The club I went to called ‘Melvilles’ at the time (now a church lol) was playing all types of music including HI-NRG like “I was a male stripper in a go go bar” (not me, that was the name of the song ?) and tracks like “Boom Boom, let’s go back to my room” and I loved them. It was the energy they gave off on the dancefloor, just like house music which was uplifting, almost trance like. They also played a lot of electronic bands like OMD, PSB and VISAGE.
Can you remember your first synth or keyboard? What was it like to use?
The first keyboard was a small Casio which had built-in speakers and drums etc, not that great at sounds but you could play about with them to make better ones. It did not have any phono outputs, so I had to tape a microphone to its speaker when doing my early gigs.
What was your set-up when you were producing the demos that would eventually become ‘Future Boy’?
By the time I was working on ‘Future Boy’, I had my Korg T3 and an Akai sequencer, an Akai sampler and a rack mount synth which was by Roland.
It was a long process when writing tunes as you could not copy and paste stuff, it was all step-sequenced so you had to build the tracks part by part which was pain staking at the time.
I also had an old Atari monitor when moving on to Cubase later which was so much better.
How did you come to the attention of PET SHOP BOYS?
They were playing at the SECC in Glasgow, I remember playing ‘Please’ constantly and loved every song. I carried my demo tape with me everywhere I went. We were listening in the car going to the gig and whilst waiting in the venue, my friend Ali bumped into Pete who was their PA at the time (later to be my manager) and said “you’ve got to listen to this, it’s similar to the PET SHOP BOYS!”.
At the time, I had only written ‘Love Is Everywhere’, ‘Heaven’ and ‘Cloud 9’. We were invited to meet them after the show and it was awesome. A month later Pete called me and said “you better start working on an album, the boys want you down in London”, the rest is history.
‘Heaven Must Have Sent You Back To Me’ was a fine debut single in anyone’s books, exactly what one would imagine Spaghetti Records to be about?

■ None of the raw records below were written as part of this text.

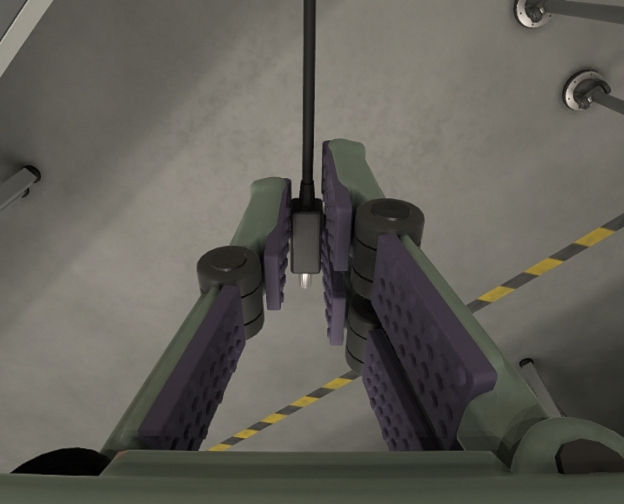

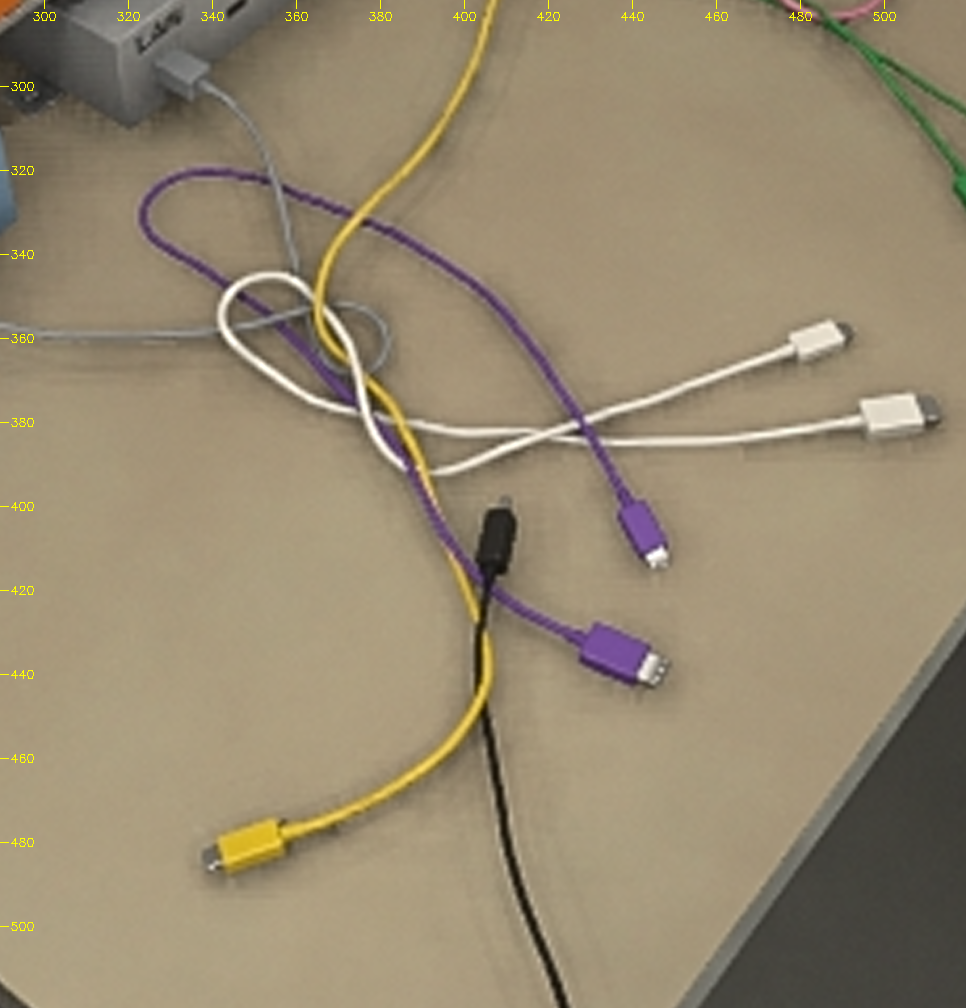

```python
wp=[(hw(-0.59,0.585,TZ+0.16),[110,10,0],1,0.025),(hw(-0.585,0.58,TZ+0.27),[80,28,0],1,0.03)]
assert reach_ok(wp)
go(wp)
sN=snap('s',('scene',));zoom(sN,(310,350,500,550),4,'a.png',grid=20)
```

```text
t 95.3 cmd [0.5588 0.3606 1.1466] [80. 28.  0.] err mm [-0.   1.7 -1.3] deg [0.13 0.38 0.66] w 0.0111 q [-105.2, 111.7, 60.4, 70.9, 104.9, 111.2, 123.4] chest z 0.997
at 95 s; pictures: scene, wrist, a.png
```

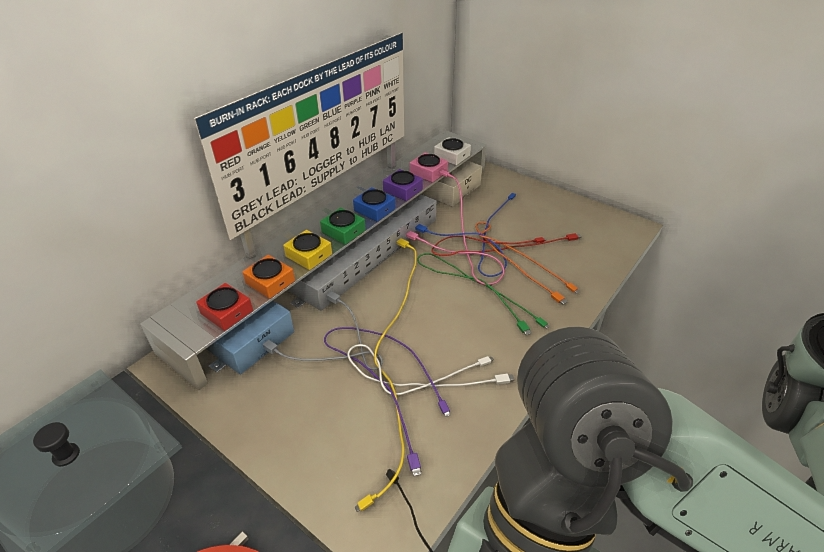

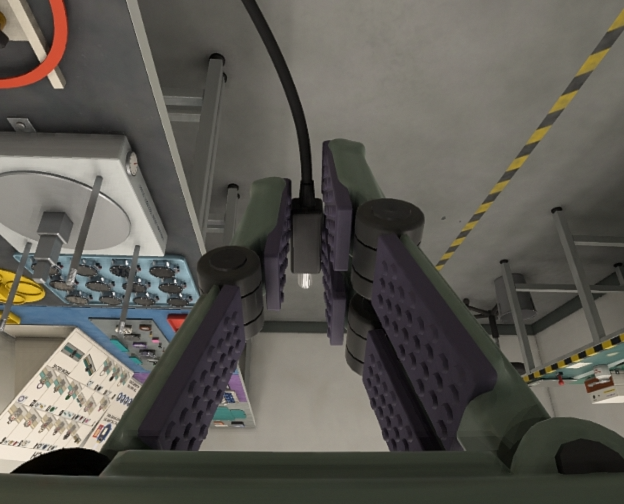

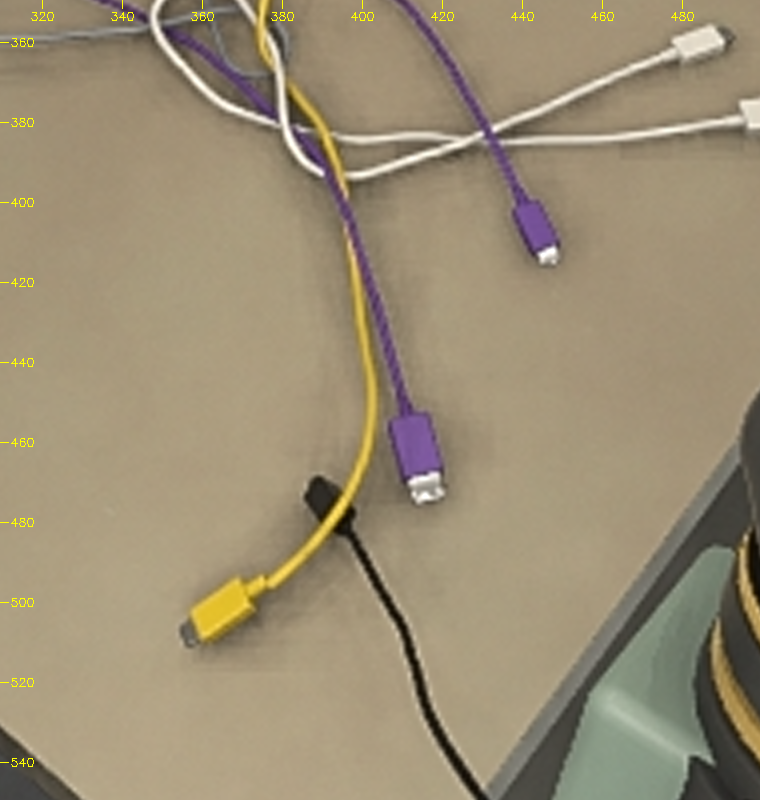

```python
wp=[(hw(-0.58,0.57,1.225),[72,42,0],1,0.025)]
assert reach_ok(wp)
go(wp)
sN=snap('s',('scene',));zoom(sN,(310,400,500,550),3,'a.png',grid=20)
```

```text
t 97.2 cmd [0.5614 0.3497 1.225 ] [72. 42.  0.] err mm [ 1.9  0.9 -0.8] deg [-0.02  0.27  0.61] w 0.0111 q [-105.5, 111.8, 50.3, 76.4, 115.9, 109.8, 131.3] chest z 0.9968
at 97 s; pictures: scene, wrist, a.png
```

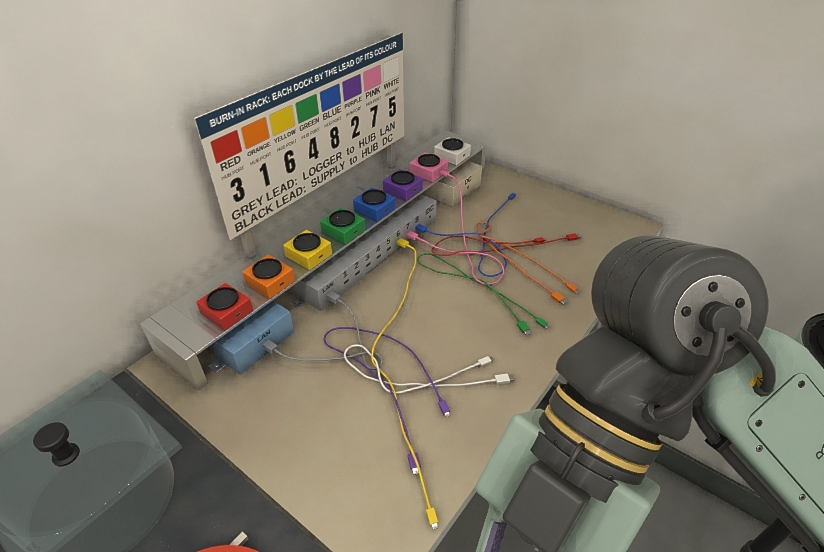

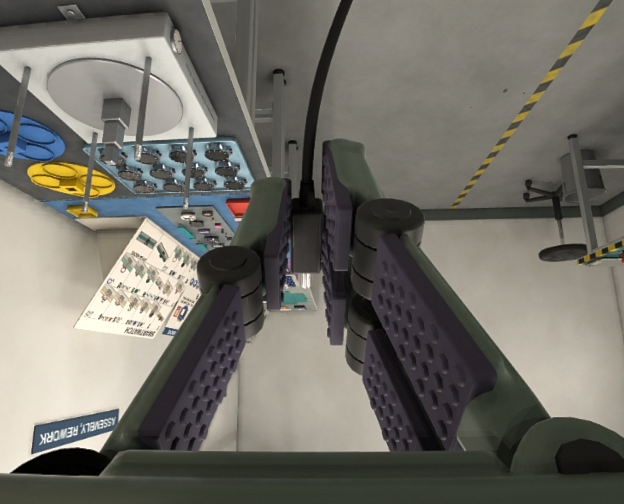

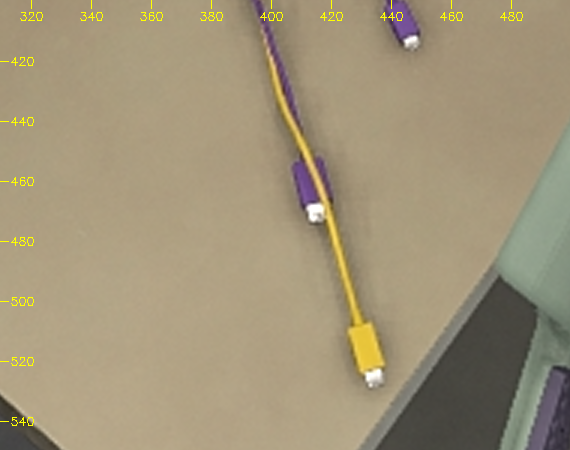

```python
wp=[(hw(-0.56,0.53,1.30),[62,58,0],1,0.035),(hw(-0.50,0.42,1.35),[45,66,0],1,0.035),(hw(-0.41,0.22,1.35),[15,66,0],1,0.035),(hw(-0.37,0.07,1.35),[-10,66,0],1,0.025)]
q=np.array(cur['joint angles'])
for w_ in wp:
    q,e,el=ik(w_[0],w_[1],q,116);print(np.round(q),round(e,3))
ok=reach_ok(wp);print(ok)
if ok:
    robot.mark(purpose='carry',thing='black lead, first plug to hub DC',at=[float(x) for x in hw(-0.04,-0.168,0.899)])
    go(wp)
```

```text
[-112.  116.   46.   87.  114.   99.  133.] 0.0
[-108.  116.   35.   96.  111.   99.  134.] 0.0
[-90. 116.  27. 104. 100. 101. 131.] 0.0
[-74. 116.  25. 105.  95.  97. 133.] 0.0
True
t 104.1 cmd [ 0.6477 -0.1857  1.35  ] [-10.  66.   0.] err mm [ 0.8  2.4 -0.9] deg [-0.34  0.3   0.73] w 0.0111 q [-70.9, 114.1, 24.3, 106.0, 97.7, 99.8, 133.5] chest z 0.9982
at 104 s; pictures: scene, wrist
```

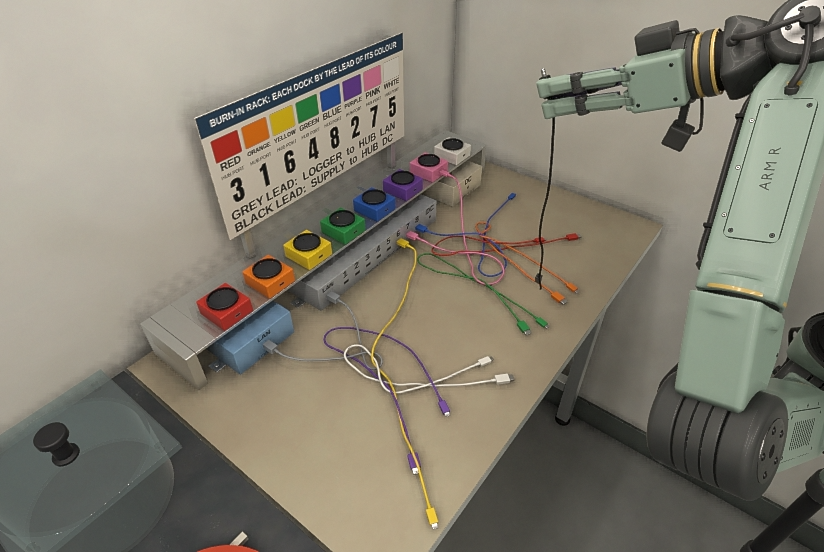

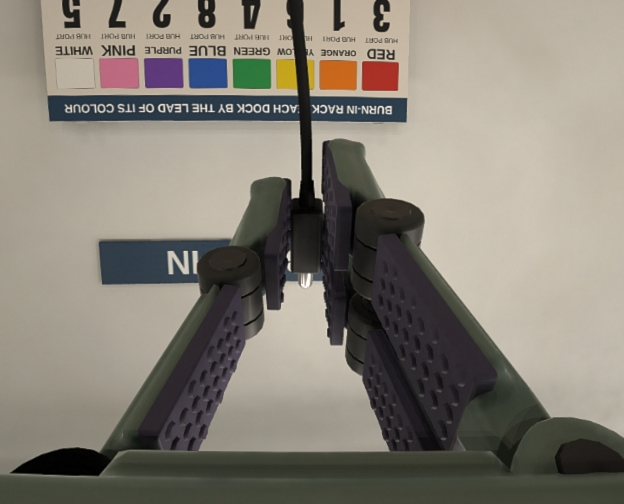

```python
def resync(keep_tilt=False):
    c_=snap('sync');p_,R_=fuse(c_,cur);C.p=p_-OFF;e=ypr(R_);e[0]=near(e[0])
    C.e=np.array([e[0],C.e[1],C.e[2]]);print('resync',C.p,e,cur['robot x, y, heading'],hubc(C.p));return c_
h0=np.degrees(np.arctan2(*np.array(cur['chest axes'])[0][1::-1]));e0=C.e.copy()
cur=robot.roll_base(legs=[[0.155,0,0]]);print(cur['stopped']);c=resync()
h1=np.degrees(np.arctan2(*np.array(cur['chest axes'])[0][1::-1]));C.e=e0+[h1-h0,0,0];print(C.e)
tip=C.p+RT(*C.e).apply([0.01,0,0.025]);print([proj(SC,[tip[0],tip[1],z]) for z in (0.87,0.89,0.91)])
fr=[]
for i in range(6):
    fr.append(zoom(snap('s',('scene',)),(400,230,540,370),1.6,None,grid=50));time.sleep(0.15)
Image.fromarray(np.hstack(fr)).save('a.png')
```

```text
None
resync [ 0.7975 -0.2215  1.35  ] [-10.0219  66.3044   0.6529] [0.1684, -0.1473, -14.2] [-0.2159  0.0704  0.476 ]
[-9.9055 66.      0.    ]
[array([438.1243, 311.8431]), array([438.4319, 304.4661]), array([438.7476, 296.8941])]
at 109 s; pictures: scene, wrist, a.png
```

Yes Neil and Chris loved ‘Heaven’ and wanted it out first. Spaghetti Records was something they both created at the time to go with the Italian connection surname that I had. They later added more artists to the label.
You’re best known for your hit ‘Love Is Everywhere’ which looking back now, is quite a bizarre song sounding like THE PROCLAIMERS meeting PET SHOP BOYS and OMD with bagpipes and The Royal Edinburgh Military Tattoo thrown in for good measure… how did this come together in your head and then in the studio?
Haha, yes there is quite a mixture of styles in that tune. I always wanted it to be a Scottish anthem sounding tune and had a crap bagpipe sample playing the main part, but it all just worked. When doing my early gigs, it was the song that got everyone pumped and went down rather well.
When in the studio with the boys, they wanted real bagpipes so we got some guys in to play it, but the bagpipes needed tuning to the correct key to fit the track. Neil also decided to add his backing vocals to it which lifted the chorus to another level. Thinking back, it was all experiments which the boys had fun being involved in.
Had it been the intention for PET SHOP BOYS to be involved in the production of ‘Love Is Everywhere’?
Yes from the get go, it was probably one of the first we started working on in the studio when putting together ‘Future Boy’.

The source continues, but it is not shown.